19 Gennaio 2015

Greta e Vanessa, Codacons: doveroso accertare se pagato riscatto. Copasir: contropartite ci sono sempre

Greta e Vanessa, Codacons: doveroso accertare se pagato riscatto. Copasir: contropartite ci sono sempre

La storia del rapimento di Greta Ramelli e Vanessa Marzullo continua a seminare polemiche. E’ stato presentato, alla Corte dei Conti, l’esposto con il quale il Codacons chiede di fare luce sulla vicenda del loro rapimento. Ne dà notizia con una nota la stessa associazione di consumatori. Dopo aver manifestato “grande e legittima soddisfazione per l’avvenuta liberazione delle due ragazze italiane”, il Codacons ritiene “necessario e doveroso – si legge nell’esposto – che venga accertato se una qualunque fonte di finanziamento pubblico sia stato investito per riportare le due ragazze a casa e in caso affermativo di che importo trattasi.
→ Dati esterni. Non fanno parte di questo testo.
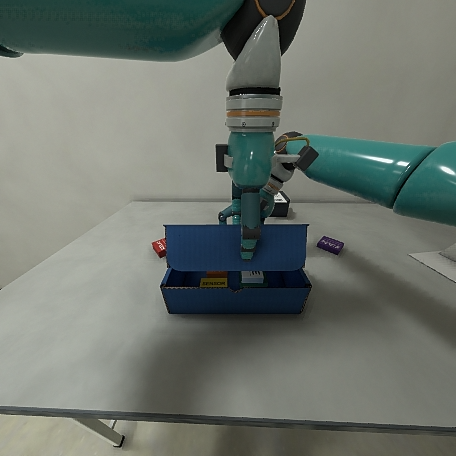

Non si può non evidenziare come, di fondo, le stesse Greta e Vanessa, nonché l’associazione onlus “Rose di Damasco” per cui lavoravano le due operatrici lombarde, abbiano potenzialmente esposto loro stesse e l’intero Stato italiano a una situazione di rischio e difficoltà coscientemente con la loro volontaria presenza in un paese in gravi condizioni in cui imperversa la guerra civile e con una pesante presenza di terrorismo”.
Copasir: contropartite ci sono sempre – “Contropartite ci sono sempre quando uno riesce a liberare ostaggi, ma non sempre sono di tipo economico”, afferma il presidente del Copasir Giacomo Stucchi, riferendosi all’ipotesi che sia stato pagato un riscatto. La cifra di 12 milioni di euro circolata, aggiunge, “mi sembra esagerata dal tipo di informazioni che io ho. Se si fosse pagato quel riscatto sarebbe inaccettabile”. “Se fossero stati dati soldi che poi potrebbero venire usati per comprare armi e creare danni alla sicurezza – spiega Stucchi – sarebbe stato sicuramente un errore, una scelta da non fare”.
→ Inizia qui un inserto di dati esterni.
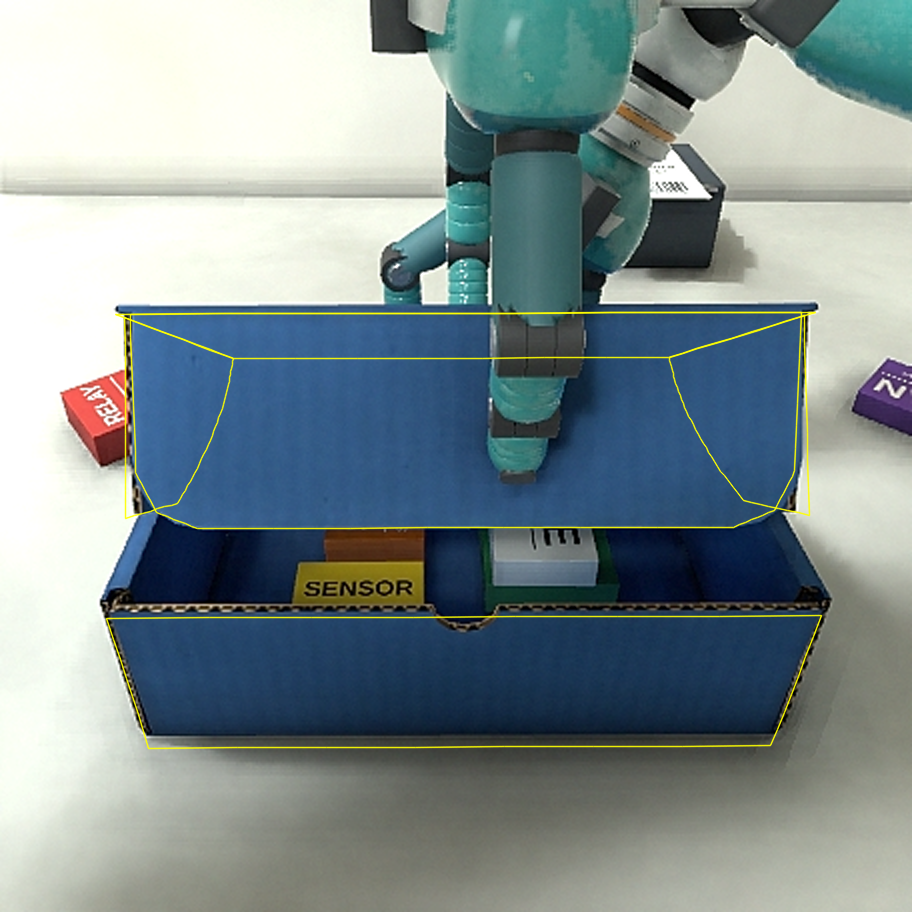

“Pagare è come un cane che si morde la coda” – I sequestri, ha ricordato il senatore, “spesso iniziano con due richieste: soldi o uno scambio di prigionieri e spesso finiscono nè con l’una nè con l’altra soluzione. Rispetto ai 12 milioni di euro ipotizzati – ha aggiunto – la cifra di solito è molto inferiore. Bisogna avere la consapevolezza che pagare è come un cane che si morde la coda e non va bene. Si possono utilizzare altre strade, si danno aiuti. Se io faccio capire di essere disponibile a pagare, poi le persone in quelle aree diventano bancomat per terroristi”. Dopodomani al Copasir, ha poi informato il presidente del Comitato, ci sarà in audizione il direttore del Dis, Giampiero Massolo, “che riferirà sull’iter del sequestro e noi faremo le nostre valutazioni”.
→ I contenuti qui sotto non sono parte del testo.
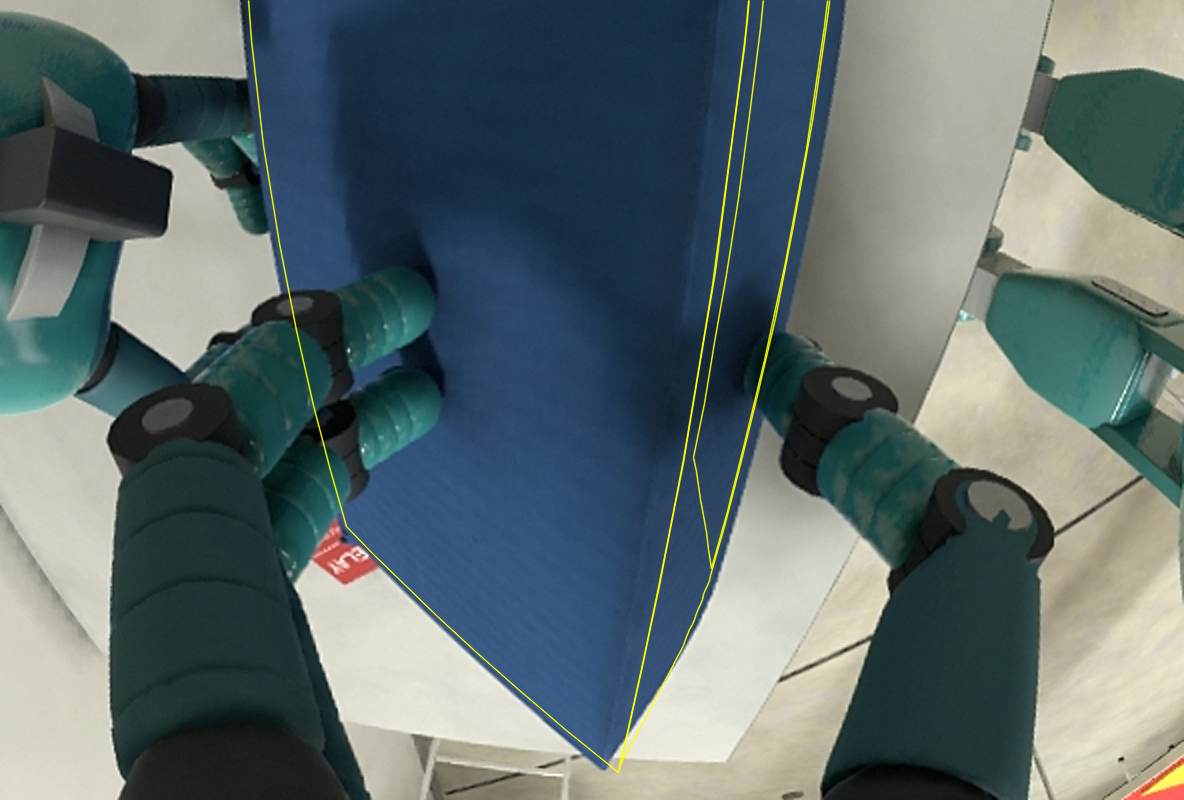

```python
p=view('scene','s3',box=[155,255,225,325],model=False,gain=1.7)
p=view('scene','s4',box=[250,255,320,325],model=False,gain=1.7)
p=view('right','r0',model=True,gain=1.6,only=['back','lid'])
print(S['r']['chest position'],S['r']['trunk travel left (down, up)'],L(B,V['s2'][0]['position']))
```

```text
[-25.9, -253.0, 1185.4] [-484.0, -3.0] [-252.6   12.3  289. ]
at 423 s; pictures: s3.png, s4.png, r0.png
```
In ogni caso le due giovani cooperanti sequestrate in Siria, “sono state molto avventate e sprovvedute. Non ci si reca in quelle zone senza attenzione, neanche le organizzazioni di professionisti ci vanno. E’ una cosa che non si improvvisa. Le conseguenze poi non sono solo economiche, ma si impiegano risorse e uomini in territori delicatissimi che mettono a repentaglio la loro sicurezza”, precisa il presidente del Copasir parlando a Skytg24.
Martelli (pd) contro Gasparri e La Russa – “Mettiamo un punto ai comportamenti inaccettabili di Maurizio Gasparri e Ignazio La Russa”, afferma Giovanna Martelli, deputata PD e Consigliera del Presidente del Consiglio dei Ministri per le pari opportunità, all’indomani delle polemiche suscitate dal tweet del vicepresidente del Senato sui presunti rapporti sessuali tra Greta, Vanessa e i rapitori. “Maurizio Gasparri nel ruolo di vicepresidente del Senato – precisa Martelli – con il suo comportamento discredita le Istituzioni Repubblicane, come ha giustamente sottolineato Roberto Saviano. “Ma non si tratta solo di Gasparri. Anche Ignazio La Russa con le sue ingiurie durante l’intervento di uno studente gay al convegno in difesa della famiglia non fa un favore al Paese che rappresenta. Ingiurie tanto più fuori luogo quando, tra gli invitati del convegno, è risultato essere presente anche don Inzoli, prete condannato dal Vaticano per pedofilia”.
Ieri le due ragazze si erano scusate. “Ci dispiace per il dolore che abbiamo causato. Ma non siamo responsabili del nostro rapimento” avevano però spiegato. ”In Siria? Al momento – avevano replicato ad una domanda – non intendiamo tornarci, continueremo ad aiutare da qua. Non dimentichiamo”.